Thematically, The National Gallery keeps asking the question you’ve asked: Where do I see my poetry headed? The answer it keeps returning is Into Oblivion. Maybe that will open a new space, a space of true horror, and I will find that space to be more poetically productive. Or maybe it will be my last poetry book.
Q: Through all of this, what holds you to poetry? You’ve worked in film, and you talk of being drawn closer to horror: why poetry, over moving further into film, or even prose? What is it about the form of the poem that brings you back?
A: Well, in fact I am moving further into film and prose. I’m abandoning poetry. I don’t know if I will come back.
Q: Finally, who do you read to reenergize your own work? What particular works can’t you help but return to?
A: I read poets, which is perhaps why I have kept coming back to poetry, to follow on your previous question. I feel like poetry is functionally language made strange, defamiliarized, and in poetic works often nothing else needs to happen. There’s a purity of function in some ways. In poetry, I go back to people who surprise me, and who work in long lines and prose poems or sequences, generally. Lisa Robertson, Sina Queyras, Jenny Boully, Erín Moure, Natalee Caple.
That said, there are a few things I keep returning to, often to reenergize, and many of them are not poetry. I have eclectic tastes. This list is going to seem deranged.
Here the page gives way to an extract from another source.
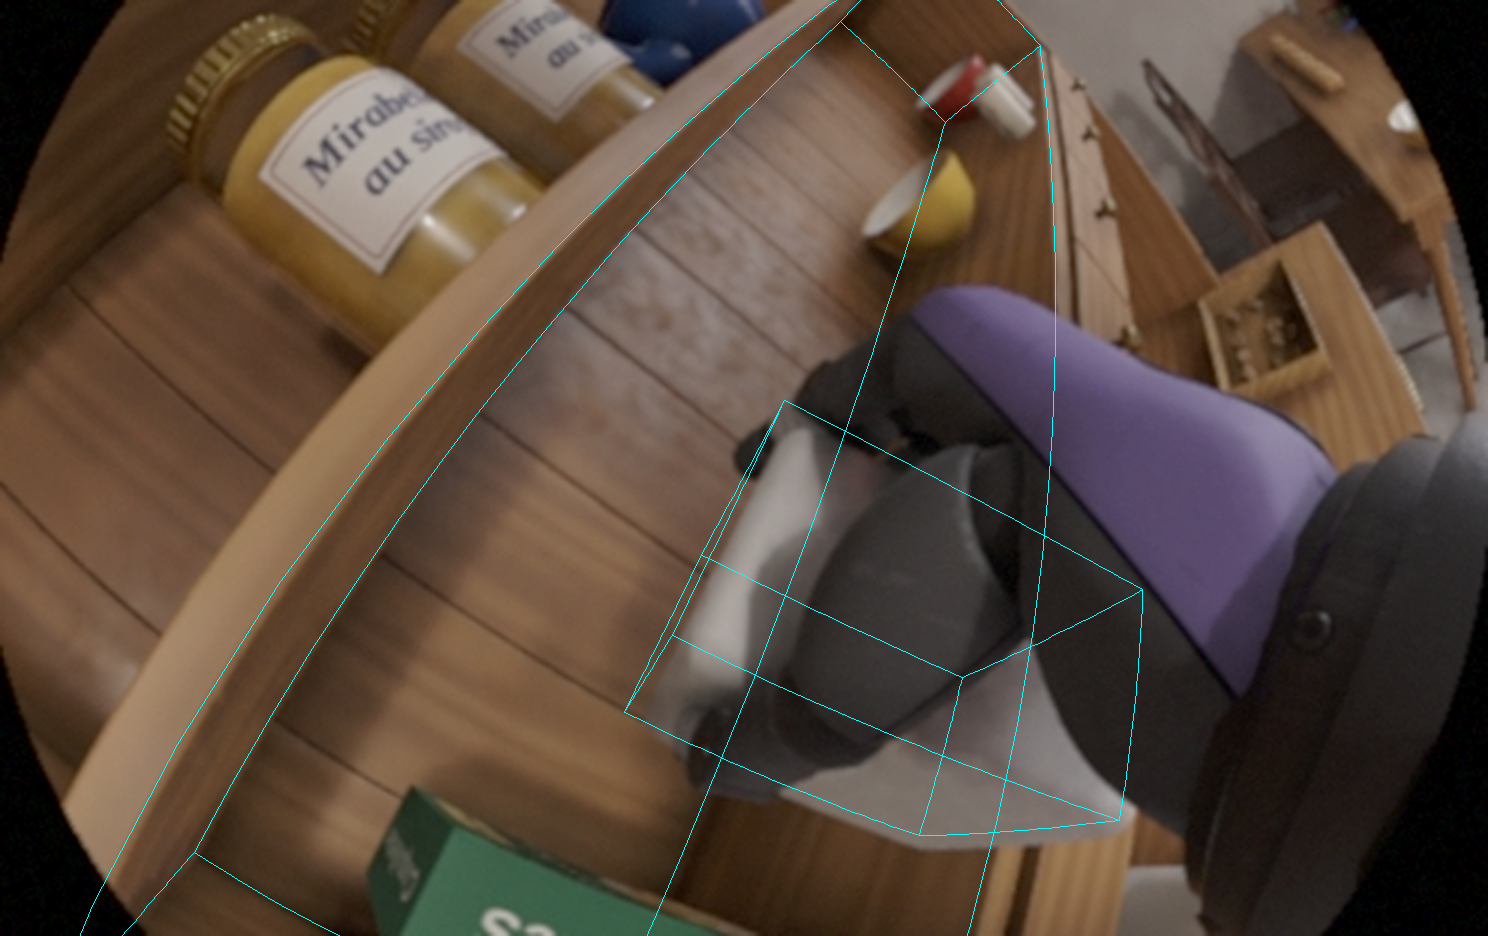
I keep returning to a few films: Texas Chain Saw Massacre, Psycho, and In the Mouth of Madness by John Carpenter, for various reasons, and the films of Guy Maddin and David Lynch and John Paizs, who I wrote a whole book about. The Mirror by Tarkovsky as well. A few TV shows, like The Wire and Bojack Horseman and The Larry Sanders Show and Arrested Development.
There’s a documentary about Jerry Seinfeld called Comedian that I consider one of the great films about the creative process. Comedy in general is something I truly value on a writing level. Steve Martin is my favourite comedian. His act at its height was a brilliant meta-level parody of a stand-up routine where punchlines aren’t the focus or source of the laughs. A lot of other comedians and comedy shows, definitely.
I find rappers fascinating. There’s something about their intensity alongside their wordplay. Poets who don’t listen to rap music are beyond my comprehension. Rappers and comedians are the great poets of our age.
I value intensity. I value tone over sense. I return to a few books and authors religiously. Truly radical horror writers like H.P. Lovecraft, Tony Burgess, Thomas Ligotti. Melville’s Moby-Dick. Kafka’s work. Shirley Jackson’s The Haunting of Hill House is a perfect novel.
The single thing I seek the most when I feel like I need something new in my work is something new from an author new to me. Something I have not read and have never seen before. Right now, I’m reading A Void, Georges Perec’s novel that doesn’t contain the letter E. I’m listening to Kendrick Lamar’s album DAMN. I’m going to watch Guy Maddin’s The Green Fog.